Preocupada con esta idea, cierta noche, al fin, llamó al ruiseñor y le dijo con voz quejumbrosa y dolida:
-Oye, hermoso pajarito, ten compasión de mí; no soy más que un muñón de leño y no tengo ni una sola hoja. Te suplico que me ayudes a llorar.
Y como el ruiseñor tiene el corazón tierno e ingenuo como todos los poetas, no supo decir que no.
Inmediatamente echó a volar desde donde estaba, se posó sobre el leño de la vid, de la que destilaba una abundante humedad, afianzó en la corteza sus finas uñas y empezó a cantar dulcemente.
En el acto se hizo en todo el valle un solemne silencio. Todos se pusieron a escucharle e incluso las estrellas del cielo se echaron a llorar.
Y aunque parezca extraño, poco a poco, a medida que el ruiseñor cantaba, la vid se revigorizaba y la cortada cepa reverdecía, hasta aparecer las diminutas hojas que habían de ser luego espléndidos pámpanos verdes.
El ruiseñor cantó durante largas noches y de la vid surgieron ramas y hojas. Y entonces, sintiéndose feliz, alargaba sus sarmentosos brazos sobre la tierra, tratando de agarrarse y de trepar por los troncos cercanos.
Pero sabido es que la vid es traidora y engañosa; por algo es la madre del vino, que tantas jugarretas gasta a los hombres.
Cierta noche, con ingratitud sin igual, urdió contra el pobrecillo ruiseñor un pérfido engaño. Con uno de sus zarcillos envolvió las patitas del pajarilla y lo sujetó con fuerza a su tronco reverdecido y lleno de pámpanos.
Al día siguiente, el ruiseñor, que jamás había sospechado mal alguno de la vid, intentó volar, pero no consiguió separarse de la planta. Estaba allí prisionero y jamás podría escapar de su prisión.

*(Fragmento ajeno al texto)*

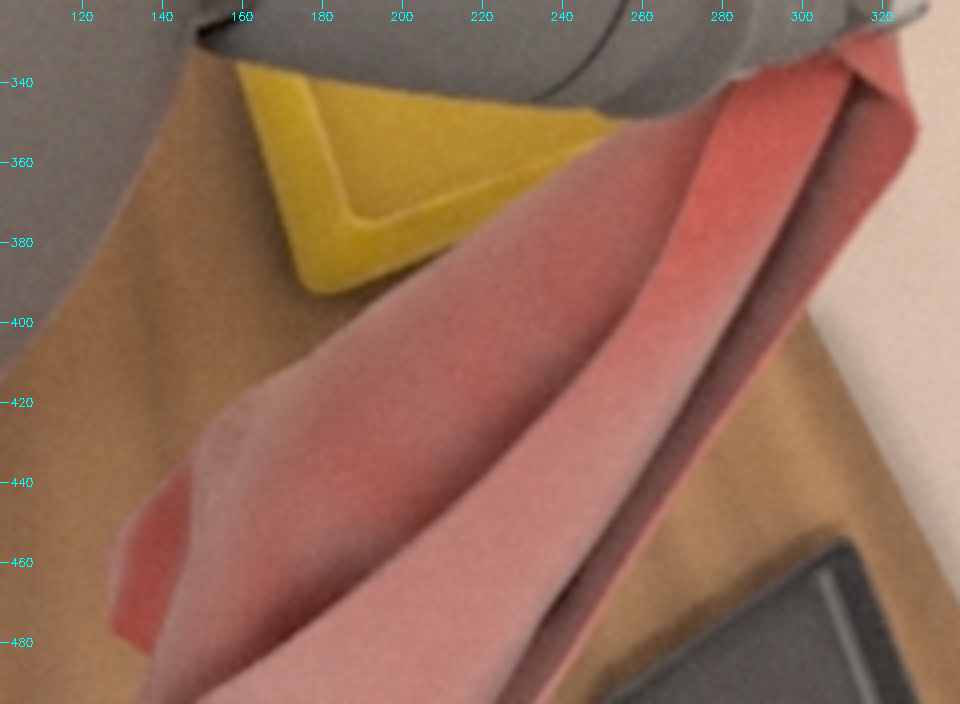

-¡Déjame volar! -suplicó llorando a la vid el pobre pajarillo-. ¿Qué mal te he hecho yo? ¿Así me pagas lo que he hecho por ti?

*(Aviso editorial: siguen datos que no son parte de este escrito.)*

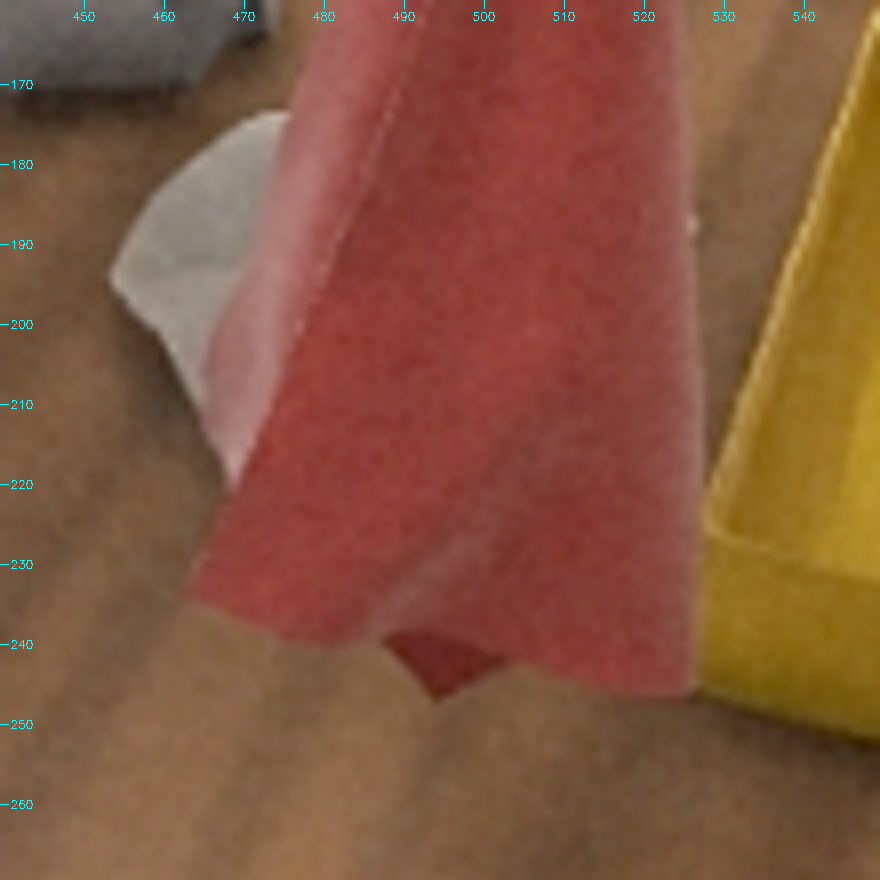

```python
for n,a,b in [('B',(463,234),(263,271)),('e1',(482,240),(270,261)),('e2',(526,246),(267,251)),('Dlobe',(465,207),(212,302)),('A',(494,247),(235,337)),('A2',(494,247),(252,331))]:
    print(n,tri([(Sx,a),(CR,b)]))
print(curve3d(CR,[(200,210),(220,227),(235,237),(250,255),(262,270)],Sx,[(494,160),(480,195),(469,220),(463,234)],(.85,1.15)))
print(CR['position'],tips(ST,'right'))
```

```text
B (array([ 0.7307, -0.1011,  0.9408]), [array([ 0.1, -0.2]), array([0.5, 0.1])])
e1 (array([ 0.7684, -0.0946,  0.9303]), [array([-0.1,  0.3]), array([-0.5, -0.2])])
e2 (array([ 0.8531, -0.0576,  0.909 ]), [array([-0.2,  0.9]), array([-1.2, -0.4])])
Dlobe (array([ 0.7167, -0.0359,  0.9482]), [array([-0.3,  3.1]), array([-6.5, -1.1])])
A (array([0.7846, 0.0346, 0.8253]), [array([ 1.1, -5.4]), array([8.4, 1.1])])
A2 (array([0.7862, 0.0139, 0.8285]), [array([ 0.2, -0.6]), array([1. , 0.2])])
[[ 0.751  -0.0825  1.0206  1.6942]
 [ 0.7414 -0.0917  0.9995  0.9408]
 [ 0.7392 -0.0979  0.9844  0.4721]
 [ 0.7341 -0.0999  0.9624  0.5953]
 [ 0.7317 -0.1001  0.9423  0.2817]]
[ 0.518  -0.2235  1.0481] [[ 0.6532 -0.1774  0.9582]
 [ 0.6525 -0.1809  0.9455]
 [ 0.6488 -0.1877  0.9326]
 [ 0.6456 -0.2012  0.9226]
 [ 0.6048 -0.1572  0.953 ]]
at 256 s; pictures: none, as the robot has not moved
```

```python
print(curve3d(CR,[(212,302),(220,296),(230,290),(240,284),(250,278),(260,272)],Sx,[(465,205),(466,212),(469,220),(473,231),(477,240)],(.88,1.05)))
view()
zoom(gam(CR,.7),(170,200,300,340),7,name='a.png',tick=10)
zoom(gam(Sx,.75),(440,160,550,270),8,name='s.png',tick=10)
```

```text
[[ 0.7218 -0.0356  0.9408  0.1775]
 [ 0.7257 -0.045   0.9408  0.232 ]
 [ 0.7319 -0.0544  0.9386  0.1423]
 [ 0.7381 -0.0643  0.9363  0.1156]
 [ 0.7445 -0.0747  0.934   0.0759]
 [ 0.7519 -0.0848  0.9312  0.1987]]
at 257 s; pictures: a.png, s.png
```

Pero todo fue inútil. La insensible y traidora vid, brillante de rocío, se mecía sobre su tronco sin hacer caso de los ruegos y lágrimas del ruiseñor.
Y así fue como el confiado e infeliz pajarilla, no pudiendo ya volar ni comer, murió allí preso, quedando su gracioso cuerpecito colgando de la cepa traidora como si fuera un racimo marchito.
Pero sabedoras las estrellas de lo ocurrido, quisieron transformar a su amiguito cantor en algo que embriagase a los hombres como hacía con su canto cuando estaba vivo. Y del ruiseñor muerto hicieron el dulce fruto de la vida: la uva.
Entonces las patitas hundidas en la corteza viva de la planta transmitieron la fresca humedad de la tierra. Y aquel jugo vital se esparció rápidamente por todo el mísero cuerpecillo, que se hinchó hasta transformarse en el turgente y dulce fruto de la vid.
Algo después, pasado el diluvio universal, nuestro antepasado Noé sería el primero que descubriría los maravillosos efectos del vino.